La chiave gira, il motore si avvia, si parte. David Mann, impiegato, persona qualunque, è in auto e sta tornando a casa dalla famiglia: comune momento di rientro dal lavoro in un’atmosfera rassicurante. Alla radio lo speaker trasmette notizie sul traffico e sulle trasformazioni della società americana, tutto sotto controllo. Poi David imbocca un’autostrada senza pedaggio e qui incontra il diavolo. In un paesaggio semi-desertico il diavolo appare sotto forma di guidatore di autocisterna contenente materiale infiammabile. Il misterioso figuro alla guida del mezzo ingaggia inizialmente una sfida di velocità col protagonista per poi cercare di ucciderlo. Mano a mano che da parte di David matura la consapevolezza delle intenzioni del rivale, egli farà i conti con l’emozione che forse teme più di ogni altra: il terrore. La risoluzione coincide con l’accettazione del duello a bordo della propria auto. Solo in questo modo, con un abile trucco, David riuscirà a liberarsi del rivale.

Come ogni esordio di un grande del cinema, Duel, negli anni, è stato sviscerato sotto ogni inquadratura. Imbattendosi nelle analisi e nelle schede critiche è interessante la mole di significati metaforici che gli vengono attribuiti: riflessioni sull’aggressività umana, aspetti inquietanti del rapporto uomo-macchina, tutti argomenti circostanziati sulla base di numerose opere successive, tra le quali come non citare Incontri ravvicinati del terzo tipo (1977) piuttosto che E.T. L’extraterrestre (1982) o Jurassic Park (1993), La guerra dei mondi (2005) e altri film arcinoti. Incredibile se si pensa che è un film che è stato realizzato in circa due settimane da un esordiente.

Il soggetto di Duel è tratto dall’omonimo racconto dello scrittore statunitense Richard Matheson, che ne realizzò anche la sceneggiatura. Trovandosi a lavorare col materiale di un professionista il giovane Spielberg è riuscito a tradurlo in immagini con un ritmo e una suspense notevoli. Duel è una sorta di prologo, di cosmogonia dell’universo immaginifico spielbergiano, nel quale si possono riconoscere delle figure ricorrenti nel suo cinema.

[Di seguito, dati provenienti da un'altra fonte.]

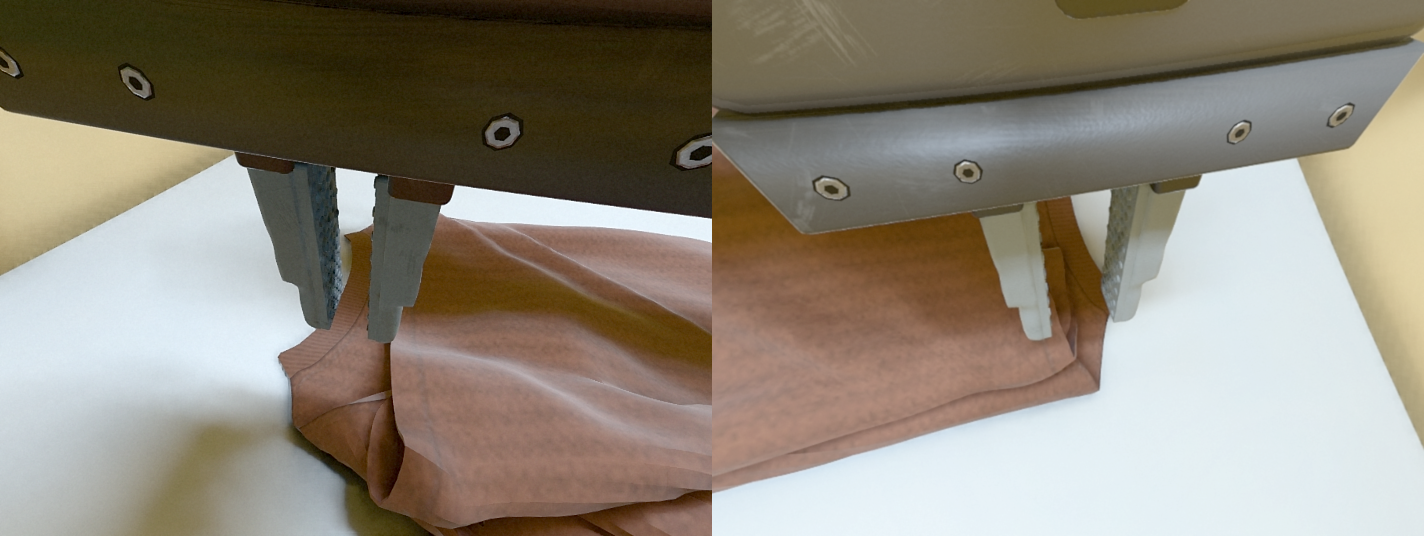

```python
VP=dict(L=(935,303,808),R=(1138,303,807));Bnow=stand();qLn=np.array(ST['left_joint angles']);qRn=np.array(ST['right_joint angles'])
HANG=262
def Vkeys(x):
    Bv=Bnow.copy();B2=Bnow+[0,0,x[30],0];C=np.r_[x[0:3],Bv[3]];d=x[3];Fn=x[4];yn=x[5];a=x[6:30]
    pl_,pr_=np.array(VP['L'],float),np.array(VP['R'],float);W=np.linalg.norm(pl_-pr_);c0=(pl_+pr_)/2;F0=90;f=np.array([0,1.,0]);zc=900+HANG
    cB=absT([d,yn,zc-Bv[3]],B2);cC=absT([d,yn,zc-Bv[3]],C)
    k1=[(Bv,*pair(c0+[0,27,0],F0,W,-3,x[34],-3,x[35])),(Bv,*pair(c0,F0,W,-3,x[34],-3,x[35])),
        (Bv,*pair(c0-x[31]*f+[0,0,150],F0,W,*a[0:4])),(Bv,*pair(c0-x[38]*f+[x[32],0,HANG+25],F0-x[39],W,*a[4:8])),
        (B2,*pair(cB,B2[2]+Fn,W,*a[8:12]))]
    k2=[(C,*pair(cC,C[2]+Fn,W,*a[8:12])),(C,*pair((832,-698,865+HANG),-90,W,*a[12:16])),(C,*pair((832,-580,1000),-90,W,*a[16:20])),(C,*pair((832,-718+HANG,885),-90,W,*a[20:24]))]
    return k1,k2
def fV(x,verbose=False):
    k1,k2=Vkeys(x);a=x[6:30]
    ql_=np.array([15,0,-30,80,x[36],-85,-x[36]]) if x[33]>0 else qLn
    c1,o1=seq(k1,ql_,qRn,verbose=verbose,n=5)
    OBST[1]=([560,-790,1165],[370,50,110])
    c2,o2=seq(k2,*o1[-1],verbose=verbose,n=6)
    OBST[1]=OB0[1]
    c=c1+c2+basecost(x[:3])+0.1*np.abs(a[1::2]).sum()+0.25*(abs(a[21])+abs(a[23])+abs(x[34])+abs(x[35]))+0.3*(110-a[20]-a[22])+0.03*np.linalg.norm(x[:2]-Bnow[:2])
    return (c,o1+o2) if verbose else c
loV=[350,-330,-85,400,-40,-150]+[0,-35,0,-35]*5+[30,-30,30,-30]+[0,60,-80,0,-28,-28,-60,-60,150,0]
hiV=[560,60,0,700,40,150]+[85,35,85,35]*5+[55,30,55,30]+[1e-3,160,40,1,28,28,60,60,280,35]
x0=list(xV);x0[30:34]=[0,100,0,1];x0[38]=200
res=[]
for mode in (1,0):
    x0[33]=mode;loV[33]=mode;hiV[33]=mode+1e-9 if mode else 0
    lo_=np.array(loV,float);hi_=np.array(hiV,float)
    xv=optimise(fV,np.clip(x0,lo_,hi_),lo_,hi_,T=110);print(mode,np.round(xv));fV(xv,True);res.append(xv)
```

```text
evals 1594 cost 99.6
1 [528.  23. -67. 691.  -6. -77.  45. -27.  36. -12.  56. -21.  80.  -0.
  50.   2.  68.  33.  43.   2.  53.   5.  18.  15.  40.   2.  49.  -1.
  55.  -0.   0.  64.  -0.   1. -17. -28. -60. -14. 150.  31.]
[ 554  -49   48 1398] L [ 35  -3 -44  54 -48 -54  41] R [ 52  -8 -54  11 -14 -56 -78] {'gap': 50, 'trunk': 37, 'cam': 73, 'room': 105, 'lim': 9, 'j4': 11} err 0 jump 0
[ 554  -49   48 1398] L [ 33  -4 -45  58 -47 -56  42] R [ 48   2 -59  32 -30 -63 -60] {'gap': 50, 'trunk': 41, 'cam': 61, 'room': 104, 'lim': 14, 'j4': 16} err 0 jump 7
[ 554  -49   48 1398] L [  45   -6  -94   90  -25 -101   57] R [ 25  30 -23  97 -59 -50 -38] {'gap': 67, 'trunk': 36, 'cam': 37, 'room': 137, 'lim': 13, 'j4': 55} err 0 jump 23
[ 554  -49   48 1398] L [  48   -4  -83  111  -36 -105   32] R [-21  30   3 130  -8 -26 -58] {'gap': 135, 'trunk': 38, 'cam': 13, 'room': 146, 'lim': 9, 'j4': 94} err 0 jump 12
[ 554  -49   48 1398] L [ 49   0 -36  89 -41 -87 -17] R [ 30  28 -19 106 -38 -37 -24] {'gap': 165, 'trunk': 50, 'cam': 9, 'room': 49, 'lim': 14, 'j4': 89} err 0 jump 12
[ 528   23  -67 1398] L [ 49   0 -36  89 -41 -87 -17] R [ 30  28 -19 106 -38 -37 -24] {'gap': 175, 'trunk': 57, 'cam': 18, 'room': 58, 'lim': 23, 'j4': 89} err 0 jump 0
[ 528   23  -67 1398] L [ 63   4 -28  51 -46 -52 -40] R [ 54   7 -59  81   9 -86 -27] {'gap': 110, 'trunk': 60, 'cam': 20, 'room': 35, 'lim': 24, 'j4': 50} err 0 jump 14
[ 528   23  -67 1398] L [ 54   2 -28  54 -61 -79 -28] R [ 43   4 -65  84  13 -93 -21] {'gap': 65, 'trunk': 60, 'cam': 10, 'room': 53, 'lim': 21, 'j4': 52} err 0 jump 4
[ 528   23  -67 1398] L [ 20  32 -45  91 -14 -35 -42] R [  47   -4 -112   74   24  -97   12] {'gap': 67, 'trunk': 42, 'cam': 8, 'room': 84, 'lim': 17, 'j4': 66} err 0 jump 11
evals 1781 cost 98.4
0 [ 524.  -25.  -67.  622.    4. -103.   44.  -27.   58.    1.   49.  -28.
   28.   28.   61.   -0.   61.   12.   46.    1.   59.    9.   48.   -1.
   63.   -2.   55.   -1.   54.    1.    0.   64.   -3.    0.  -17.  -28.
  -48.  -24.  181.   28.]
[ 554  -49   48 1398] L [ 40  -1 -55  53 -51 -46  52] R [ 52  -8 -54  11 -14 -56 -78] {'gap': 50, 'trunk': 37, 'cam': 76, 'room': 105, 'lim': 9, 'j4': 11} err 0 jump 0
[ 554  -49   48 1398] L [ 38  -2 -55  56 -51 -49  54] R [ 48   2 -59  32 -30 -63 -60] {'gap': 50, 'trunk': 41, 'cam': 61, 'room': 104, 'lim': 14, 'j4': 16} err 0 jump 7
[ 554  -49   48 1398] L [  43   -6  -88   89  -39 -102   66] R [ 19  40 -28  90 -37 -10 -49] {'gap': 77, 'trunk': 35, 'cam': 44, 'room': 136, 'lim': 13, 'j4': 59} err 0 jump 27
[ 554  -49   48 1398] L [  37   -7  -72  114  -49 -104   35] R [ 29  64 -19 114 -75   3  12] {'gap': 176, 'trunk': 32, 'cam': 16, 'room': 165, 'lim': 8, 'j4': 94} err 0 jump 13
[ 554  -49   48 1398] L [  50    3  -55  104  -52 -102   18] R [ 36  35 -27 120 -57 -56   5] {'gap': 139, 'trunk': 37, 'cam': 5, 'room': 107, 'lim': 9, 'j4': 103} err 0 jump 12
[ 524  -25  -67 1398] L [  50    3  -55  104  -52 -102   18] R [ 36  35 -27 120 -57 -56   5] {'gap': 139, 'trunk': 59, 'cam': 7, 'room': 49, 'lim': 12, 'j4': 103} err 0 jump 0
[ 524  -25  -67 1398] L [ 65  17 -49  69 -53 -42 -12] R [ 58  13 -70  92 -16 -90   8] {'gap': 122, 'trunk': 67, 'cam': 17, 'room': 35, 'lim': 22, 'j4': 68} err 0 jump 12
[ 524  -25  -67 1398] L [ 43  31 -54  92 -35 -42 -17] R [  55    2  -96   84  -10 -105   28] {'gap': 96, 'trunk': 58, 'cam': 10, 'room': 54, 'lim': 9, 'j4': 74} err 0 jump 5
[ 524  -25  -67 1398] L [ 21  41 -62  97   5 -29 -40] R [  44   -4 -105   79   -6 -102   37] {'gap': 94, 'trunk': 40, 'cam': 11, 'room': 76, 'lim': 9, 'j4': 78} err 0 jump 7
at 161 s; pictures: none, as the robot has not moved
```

Un autista aggressivo, uno squalo mangiatore di uomini, l’indomabile Tyrannosaurus rex figlio di una sfida dell’uomo alle leggi della natura. Il tema della sfida è centrale, un uomo qualunque a bordo della propria automobile si imbatte in un mostro rugginoso e fumante condotto da una persona che non si vede mai in figura intera, quasi un’entità demoniaca. Tra magnifici scorci di paesaggio desertico la suspense e l’inquietudine raggiungono picchi nella rivelazione dell’attesa del mostro dietro a una curva, al di là di un dosso o all’imbocco di una galleria, con i fanali come piccoli occhi indemoniati che ci fissano dal buio. L’ambiente chiave del film è l’automobile, dove il mostrare si appoggia a un largo utilizzo di soggettive, tra cui quella celebre dallo specchietto retrovisore dal quale David controlla la sagoma minacciosa dell’autocisterna. In una trama scarna di dialoghi il regista si avvale spesso della voce fuori campo per far parlare il pensiero del protagonista, conferendo alla narrazione uno stile letterario.

et-spielbergSforzarsi nella ricerca di un’espressione che descriva il cinema di un regista che con le sue favole ha accompagnato e fatto sognare generazioni di spettatori è forse riduttivo. Se un bambino una sera, in televisione, vedesse Hook – Capitan Uncino e durante la pausa pubblicitaria da film in prima serata vi chiedesse: chi lo ha fatto, chi è Spielberg? Ammettendo l’esistenza di questo bambino cinefilo, che forse è in tutti noi, in quelle immagini anni novanta lontane e vicine al tempo stesso che tradiscono pure l’età di Peter Pan, cosa dire? Spielberg è genialità spontanea sotto forma di immagine. Una risposta data forse per noi stessi, che il bambino cinefilo nemmeno ascolterebbe. Ma le risposte per il bambino sono sullo schermo, inossidabili al tempo.